It's all fun as heck, and I can't wait to dive into the next book!

This might not technically be YA, since the characters are over twenty, but it would work just as well for YA or adult.

I'm feeling another music analogy this time: "Starlight" by Muse.

Wednesday, July 6, 2016

Fave Books so far in 2016

June was a reading slump for me: lots of DNFs, or finished but wasn't raving excitedly so what's the point of a blog post (FBWRESWTPOABP)(another acronym that's sure to catch on!). So maybe listing the books that stood out for me in the first half of this year will remind me of why I started blogging in the first place. (I just noticed that this is the third year in a row I haven't posted anything in June. Hmm. Must break this curse somehow!)

Unlike you more organized folks, I don't have a convenient list of the books I've read, but I can cobble something together from my library's Borrowing History (great idea, btw, if your library's website doesn't already do it),  Goodreads and my kindle.

And now that I've done that, I am greatly encouraged. Look at all these awesome books! In no particular order:

The Raven King, by Maggie Stiefvater. Loved this series; loved that I got to reread the first three before reading this one; loved this conclusion. I will write a full review of this, I promise!

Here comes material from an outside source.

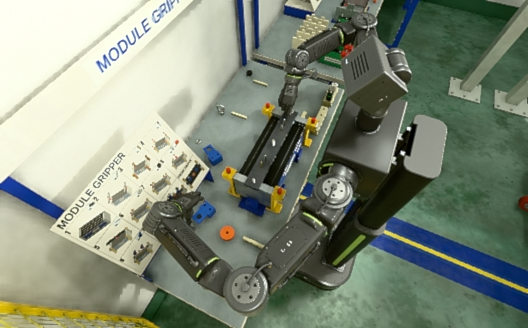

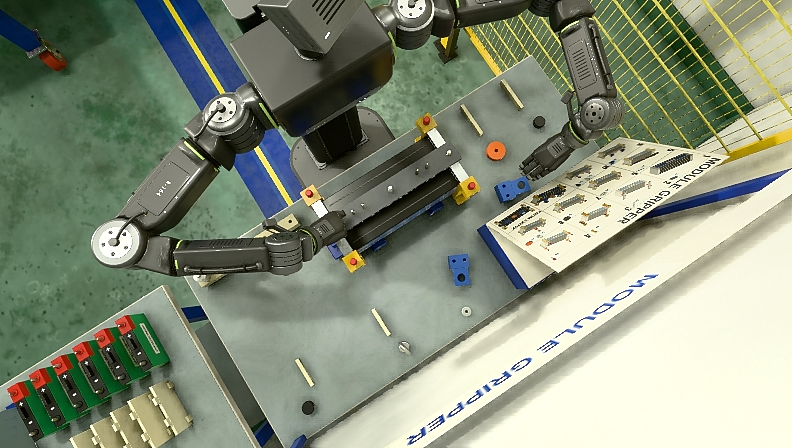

T. Kingfisher, AKA Ursula Vernon. I rave about Castle Hangnail and her short adult fiction here; I've since read Bryony and Roses which is a wonderful Beauty and the Beast adaptation (my favourite one yet, I think, though I haven't reread MacKinley's Beauty in a while), and The Seventh Bride, which is a creepy sort of Bluebeard story.

The Future Falls, by Tanya Huff. Third book of an adult urban fantasy trilogy—funny, weird, crazy magic, really enjoyable. Yes, there are dragons. And pie.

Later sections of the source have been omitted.